Back-To-School Safety

You think you have given your children all of the back-to-school essentials they need for a successful school year. You have filled their backpacks with new pencils, notebooks, and even Kleenex, but have you given them the tools they need for proper body safety?

Child sexual abuse happens across ALL socioeconomic, educational, racial, and cultural groups.

No matter the age of your child, there are appropriate ways give your children the tools they need to help keep themselves protected:
  1. Teach children accurate names of private body parts.

  2. Avoid focusing exclusively on “stranger danger.” Keep in mind that most children are abused by someone they know and trust.

  3. Teach children about body safety and the difference between “okay” and “not okay” touches.

  4. Let children know that they have the right to make decisions about their bodies.
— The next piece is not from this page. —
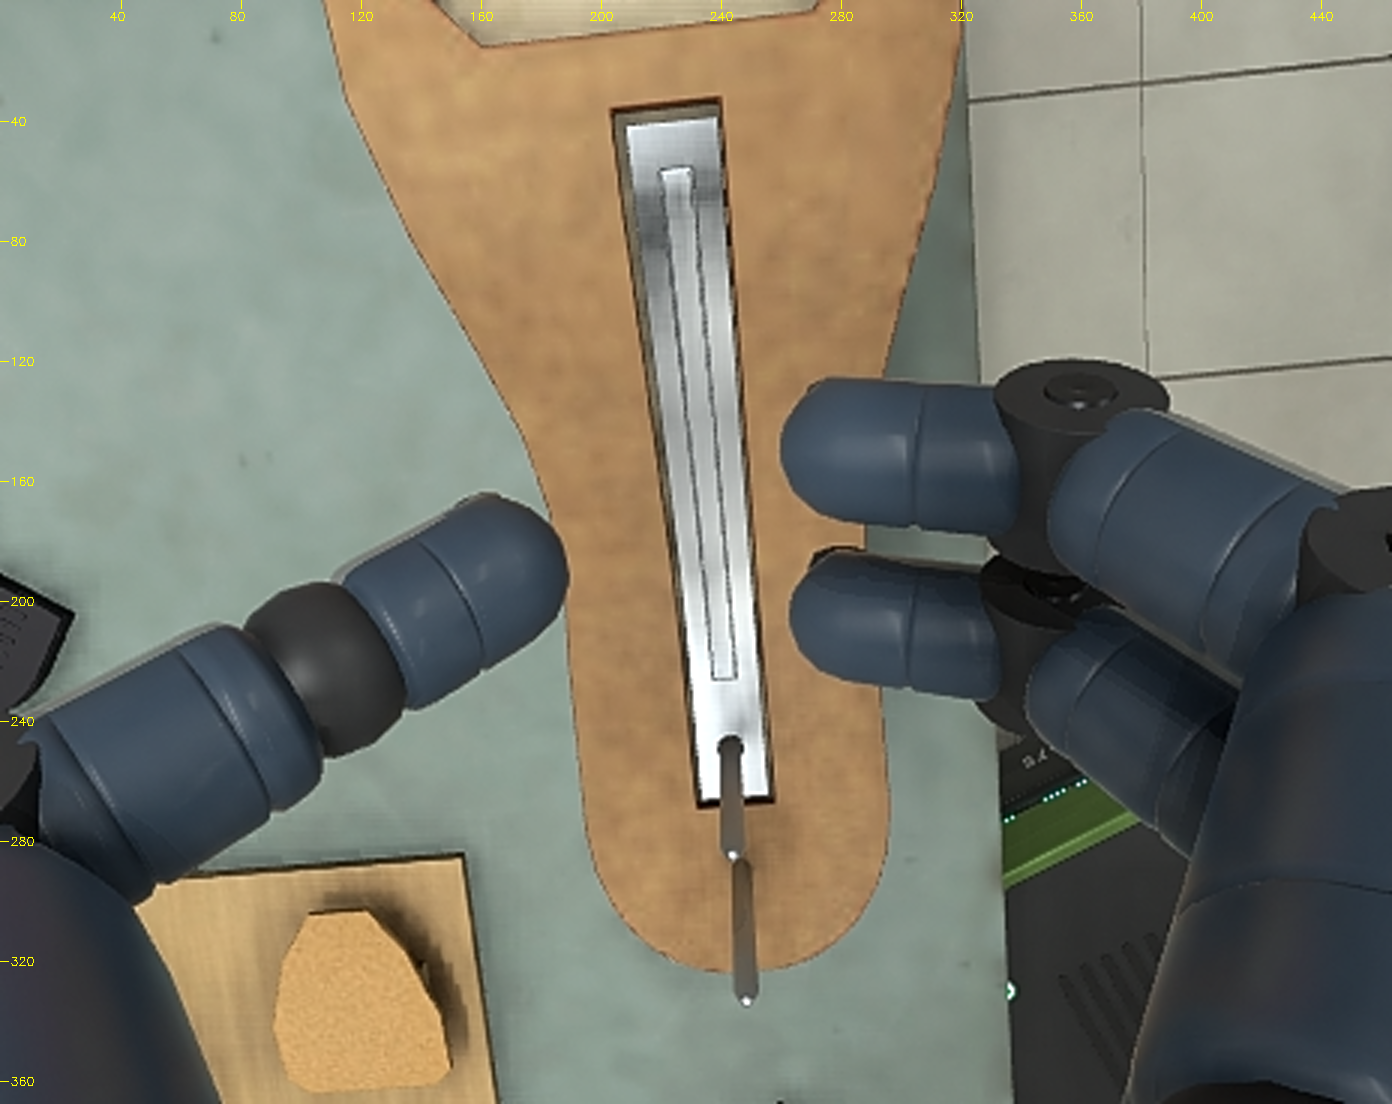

Empower them to say no when they do not want to be touched, even in non-sexual ways (e.g., politely refusing hugs) and to say no to touching others.
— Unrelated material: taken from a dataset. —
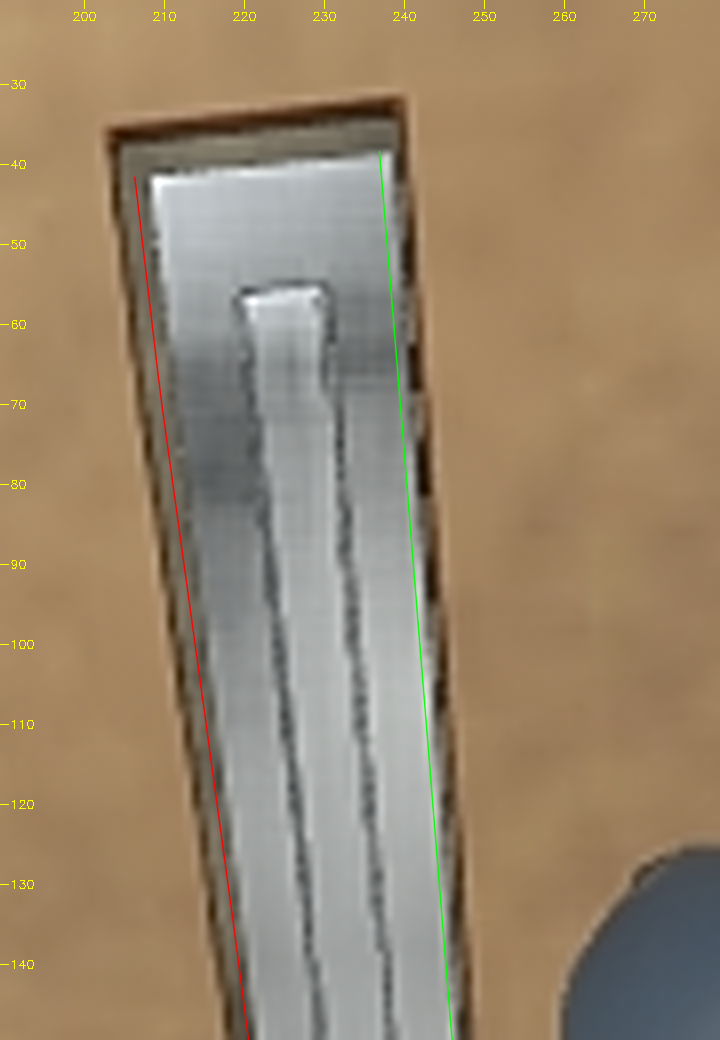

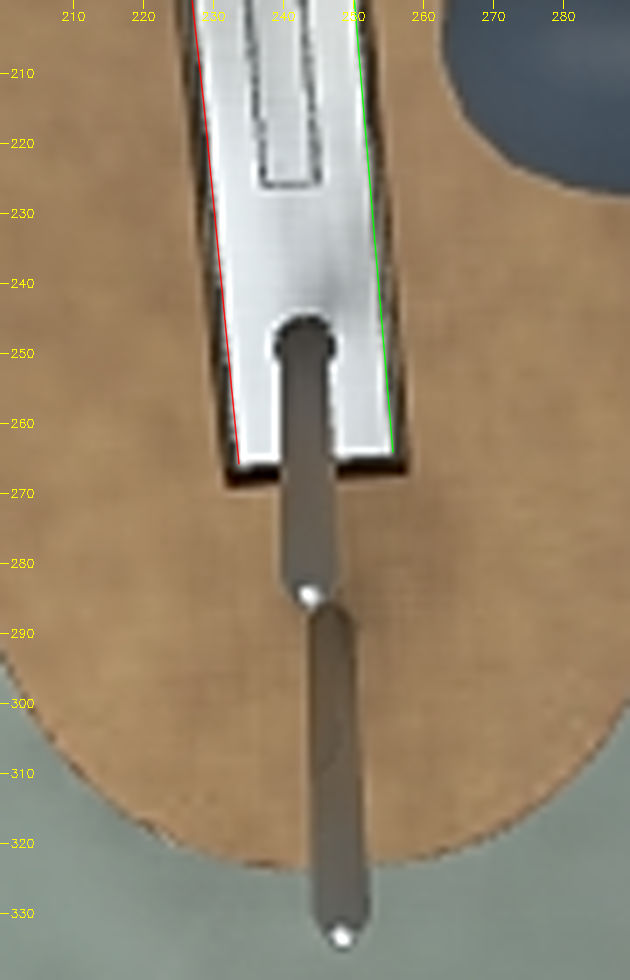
  5. Make sure children know that adults and older children never need help with their private body parts (e.g., bathing or going to the bathroom).
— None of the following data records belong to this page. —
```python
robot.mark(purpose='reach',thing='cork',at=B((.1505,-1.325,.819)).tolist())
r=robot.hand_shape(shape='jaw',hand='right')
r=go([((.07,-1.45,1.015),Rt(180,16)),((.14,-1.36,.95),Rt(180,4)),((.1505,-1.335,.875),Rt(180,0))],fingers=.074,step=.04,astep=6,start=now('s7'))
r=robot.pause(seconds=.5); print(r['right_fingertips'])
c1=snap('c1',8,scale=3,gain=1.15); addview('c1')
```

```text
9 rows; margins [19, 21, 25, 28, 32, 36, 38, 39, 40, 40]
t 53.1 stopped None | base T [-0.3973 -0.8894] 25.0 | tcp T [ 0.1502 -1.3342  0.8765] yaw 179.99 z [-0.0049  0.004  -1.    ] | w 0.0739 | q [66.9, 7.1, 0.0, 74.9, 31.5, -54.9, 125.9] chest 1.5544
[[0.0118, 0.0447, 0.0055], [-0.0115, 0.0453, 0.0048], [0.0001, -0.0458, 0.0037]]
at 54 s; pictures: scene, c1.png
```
  6. Teach children to take care of their own private parts (i.e., bathing, wiping after bathroom use) so they don’t have to rely on adults or older children for help.

  7. Educate children about the difference between good secrets (like surprise parties—which are okay because they are not kept secret for long) and bad secrets (those that the child is supposed to keep secret forever, which are not okay).

  8. Trust your instincts! If you feel uneasy about leaving a child with someone, don’t do it. If you’re concerned about possible sexual abuse, ask questions.

Sexual abuse can happen to children of any race, socioeconomic group, religion or culture. There is no foolproof way to protect your child from sexual abuse, but there are steps that we can all take to help reduce the risk. If something does happen to your child, remember, the perpetrator is to blame, not you or your child.

The best time to talk to your child about sexual abuse is now.